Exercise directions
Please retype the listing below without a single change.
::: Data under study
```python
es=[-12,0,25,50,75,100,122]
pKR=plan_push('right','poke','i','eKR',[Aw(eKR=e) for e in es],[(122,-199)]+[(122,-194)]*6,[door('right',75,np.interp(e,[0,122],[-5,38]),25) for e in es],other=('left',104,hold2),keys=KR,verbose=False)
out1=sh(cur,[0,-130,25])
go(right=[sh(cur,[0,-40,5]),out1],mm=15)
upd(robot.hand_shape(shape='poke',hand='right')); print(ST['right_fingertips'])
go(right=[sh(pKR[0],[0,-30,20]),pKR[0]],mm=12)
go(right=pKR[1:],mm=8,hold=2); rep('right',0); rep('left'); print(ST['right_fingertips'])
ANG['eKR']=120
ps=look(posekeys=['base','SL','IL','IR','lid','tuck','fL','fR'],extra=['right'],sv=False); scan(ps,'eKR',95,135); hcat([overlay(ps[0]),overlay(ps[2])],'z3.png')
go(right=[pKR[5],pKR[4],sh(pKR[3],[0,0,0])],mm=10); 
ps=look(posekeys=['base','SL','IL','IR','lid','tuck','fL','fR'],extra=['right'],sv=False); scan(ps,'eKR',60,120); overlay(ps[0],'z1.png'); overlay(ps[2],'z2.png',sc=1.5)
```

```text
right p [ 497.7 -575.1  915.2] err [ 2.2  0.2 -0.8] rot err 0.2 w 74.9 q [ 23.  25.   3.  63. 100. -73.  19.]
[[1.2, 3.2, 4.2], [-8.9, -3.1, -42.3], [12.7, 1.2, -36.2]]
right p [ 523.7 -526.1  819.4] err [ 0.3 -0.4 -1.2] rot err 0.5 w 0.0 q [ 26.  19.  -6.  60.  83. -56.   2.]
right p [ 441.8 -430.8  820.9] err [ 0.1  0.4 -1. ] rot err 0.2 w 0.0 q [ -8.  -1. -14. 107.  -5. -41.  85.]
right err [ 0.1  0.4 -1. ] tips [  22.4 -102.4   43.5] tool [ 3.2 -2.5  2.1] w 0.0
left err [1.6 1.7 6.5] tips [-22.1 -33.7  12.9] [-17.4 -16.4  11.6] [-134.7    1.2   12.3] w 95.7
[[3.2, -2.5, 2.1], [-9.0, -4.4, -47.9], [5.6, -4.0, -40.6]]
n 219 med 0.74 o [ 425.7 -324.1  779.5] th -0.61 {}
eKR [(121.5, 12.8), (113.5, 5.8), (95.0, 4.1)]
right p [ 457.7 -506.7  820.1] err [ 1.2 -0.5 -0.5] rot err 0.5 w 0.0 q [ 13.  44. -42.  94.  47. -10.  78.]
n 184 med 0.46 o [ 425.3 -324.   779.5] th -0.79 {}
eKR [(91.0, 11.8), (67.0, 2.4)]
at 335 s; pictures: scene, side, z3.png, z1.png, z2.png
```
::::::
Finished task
```python
es=[-12,0,25,50,75,100,122]
pKR=plan_push('right','poke','i','eKR',[Aw(eKR=e) for e in es],[(122,-199)]+[(122,-194)]*6,[door('right',75,np.interp(e,[0,122],[-5,38]),25) for e in es],other=('left',104,hold2),keys=KR,verbose=False)
out1=sh(cur,[0,-130,25])
go(right=[sh(cur,[0,-40,5]),out1],mm=15)
upd(robot.hand_shape(shape='poke',hand='right')); print(ST['right_fingertips'])
go(right=[sh(pKR[0],[0,-30,20]),pKR[0]],mm=12)
go(right=pKR[1:],mm=8,hold=2); rep('right',0); rep('left'); print(ST['right_fingertips'])
ANG['eKR']=120
ps=look(posekeys=['base','SL','IL','IR','lid','tuck','fL','fR'],extra=['right'],sv=False); scan(ps,'eKR',95,135); hcat([overlay(ps[0]),overlay(ps[2])],'z3.png')
go(right=[pKR[5],pKR[4],sh(pKR[3],[0,0,0])],mm=10); 
ps=look(posekeys=['base','SL','IL','IR','lid','tuck','fL','fR'],extra=['right'],sv=False); scan(ps,'eKR',60,120); overlay(ps[0],'z1.png'); overlay(ps[2],'z2.png',sc=1.5)
```

```text
right p [ 497.7 -575.1  915.2] err [ 2.2  0.2 -0.8] rot err 0.2 w 74.9 q [ 23.  25.   3.  63. 100. -73.  19.]
[[1.2, 3.2, 4.2], [-8.9, -3.1, -42.3], [12.7, 1.2, -36.2]]
right p [ 523.7 -526.1  819.4] err [ 0.3 -0.4 -1.2] rot err 0.5 w 0.0 q [ 26.  19.  -6.  60.  83. -56.   2.]
right p [ 441.8 -430.8  820.9] err [ 0.1  0.4 -1. ] rot err 0.2 w 0.0 q [ -8.  -1. -14. 107.  -5. -41.  85.]
right err [ 0.1  0.4 -1. ] tips [  22.4 -102.4   43.5] tool [ 3.2 -2.5  2.1] w 0.0
left err [1.6 1.7 6.5] tips [-22.1 -33.7  12.9] [-17.4 -16.4  11.6] [-134.7    1.2   12.3] w 95.7
[[3.2, -2.5, 2.1], [-9.0, -4.4, -47.9], [5.6, -4.0, -40.6]]
n 219 med 0.74 o [ 425.7 -324.1  779.5] th -0.61 {}
eKR [(121.5, 12.8), (113.5, 5.8), (95.0, 4.1)]
right p [ 457.7 -506.7  820.1] err [ 1.2 -0.5 -0.5] rot err 0.5 w 0.0 q [ 13.  44. -42.  94.  47. -10.  78.]
n 184 med 0.46 o [ 425.3 -324.   779.5] th -0.79 {}
eKR [(91.0, 11.8), (67.0, 2.4)]
at 335 s; pictures: scene, side, z3.png, z1.png, z2.png
```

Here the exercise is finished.